Doc PJ and I walk up the steep concrete steps and sit down at a short, stout table just inside the front door, close to where the Breckenridge Outdoor Education Center once kept a running tally of pre-dawn vertical feet for guys and gals like Doc. Before he can order coffee, another regular tells the barista he’ll buy breakfast for his friends and “whatever Doc is having.”

“I’ll just have a coffee and a scone,” Doc PJ says.

“That’s all when I’m buying?” the man replies. “You’re a cheap date.”

A beat.

“In that case, I’ll have 10 scones,” Doc PJ says with a smile and the two laugh before getting back to their respective morning routines.

“There’s about a dozen goofballs who are out there (on Peak 8) most mornings,” Doc PJ tells me when he sits back down, referring to friends and occasional touring partners like former town mayor John Warner. “Well, probably not that many. You might see 30 total on any given day in January and February, and maybe five or six of those that are there every day.”

You can almost guarantee that no one is there on gear as old as Doc’s - even if they happen to recognize the faded brown topsheet. He’s had the 1980 Rossignols (210 cm) since 1981, when he drove to a barn outside Steamboat and bought them from “some guy.”

“They were that first transition from true cross-country skis - it’s double camber, so you can kick and glide - but this was really made for touring,” he says between mentioning he hasn’t waxed them in about five years. “That was state-of-the-art back then. I have a lot of old guys see them, tell me, ‘Oh, I had those! I used to love those skis.’”

Attached to the vintage skis is an equally vintage pair of cable bindings, which mesh almost perfectly with his Solo Sport Extreme Pro boots. From another table, yet another regular points to the boots and says he hasn’t seen a pair in years. In fact, he says, he’s pretty sure Solo isn’t in business anymore. (The company isn’t.)

“They’re incredibly comfortable, but the one downside is the soles,” he says, pulling at the sole to show how it’s starting to separate, again. “I might have actually found these on eBay. I can’t imagine I bought these new.”

Even Doc’s skins are originals: He’s had the same ‘80s-era Black Diamond skins since he bought the skis, and even though the glue is starting to separate they still work just fine.

“I guess I’ll just replace it all,” he tells me when I ask what happens when this gear starts to give out. “Somebody’s garage has some s - - y old stuff I can buy off them.”

But why?

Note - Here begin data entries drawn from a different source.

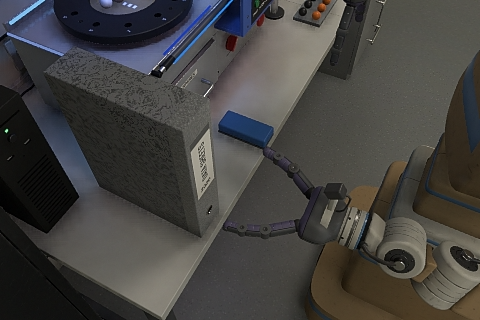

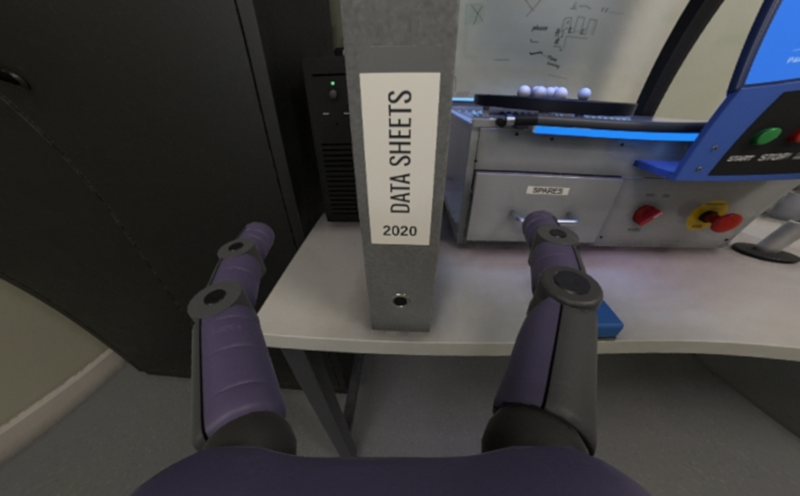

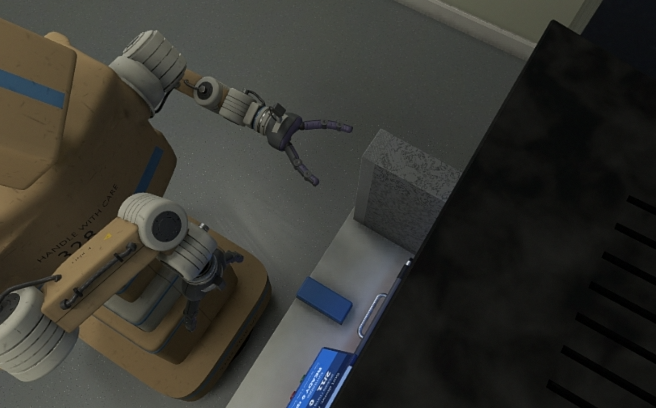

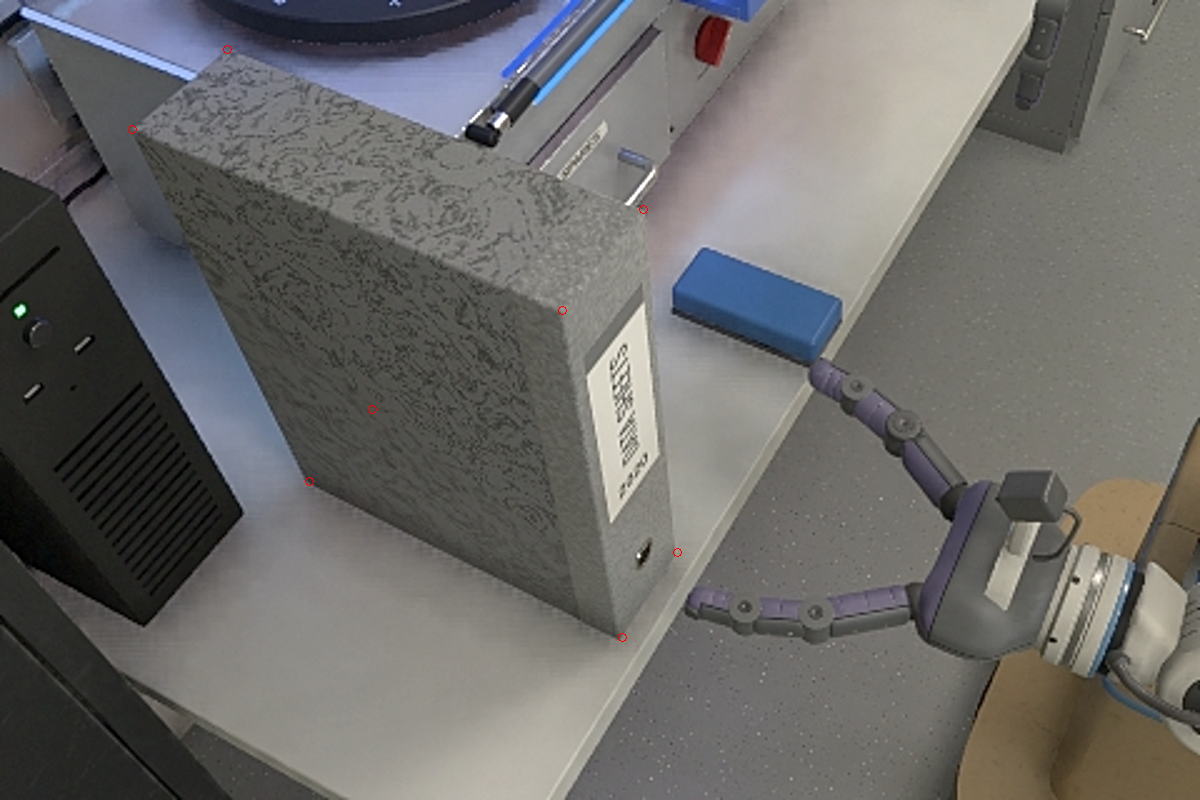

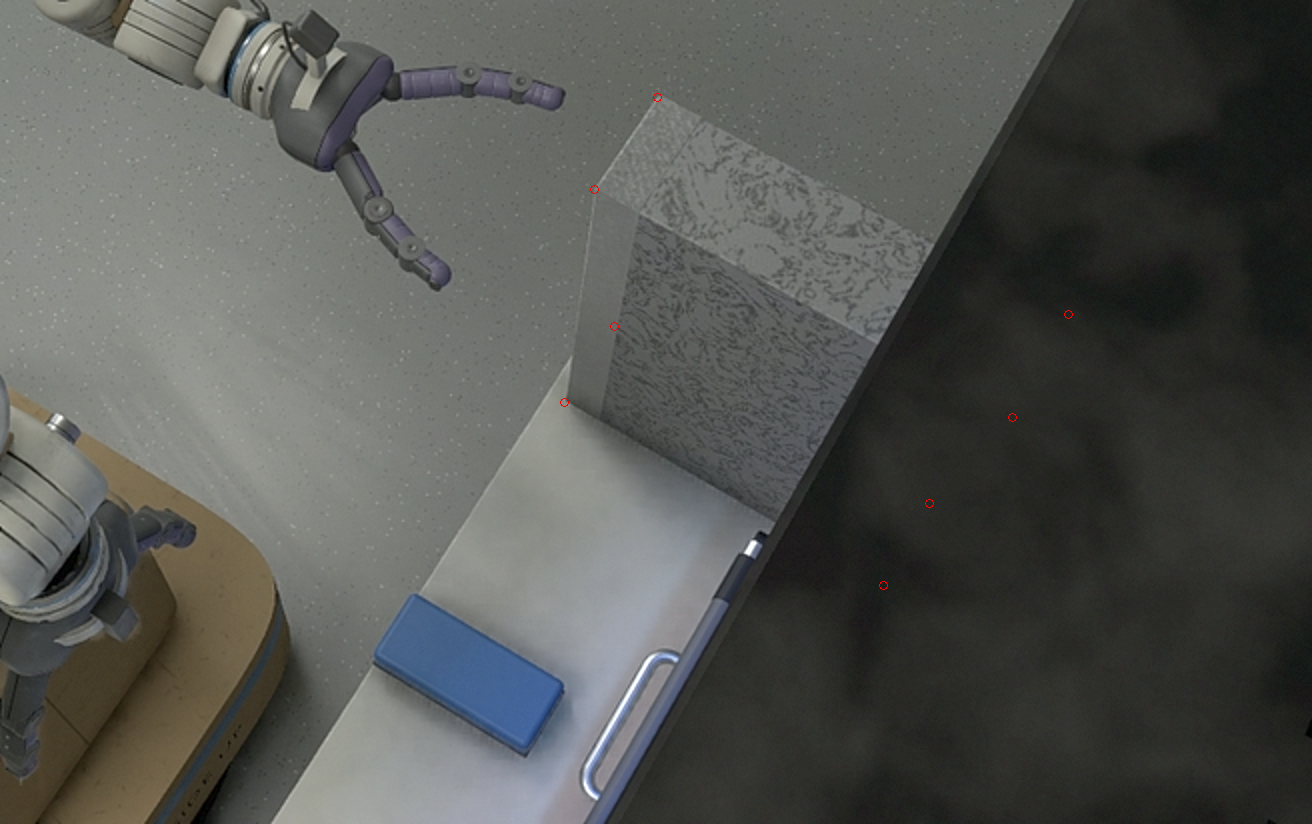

I wonder aloud as we finish our coffee and Doc stands to start his workday. Why travel daily - in snow, in shine, in slush, in wind - on a combined setup that’s over 100 years old?

“I think it’s just because it’s comfortable and light,” Doc says. “And you’ve got to get that last run out of them. I think if I priced it down I’m to about 10 cents a ride by now on these. I’ve made them worth it.”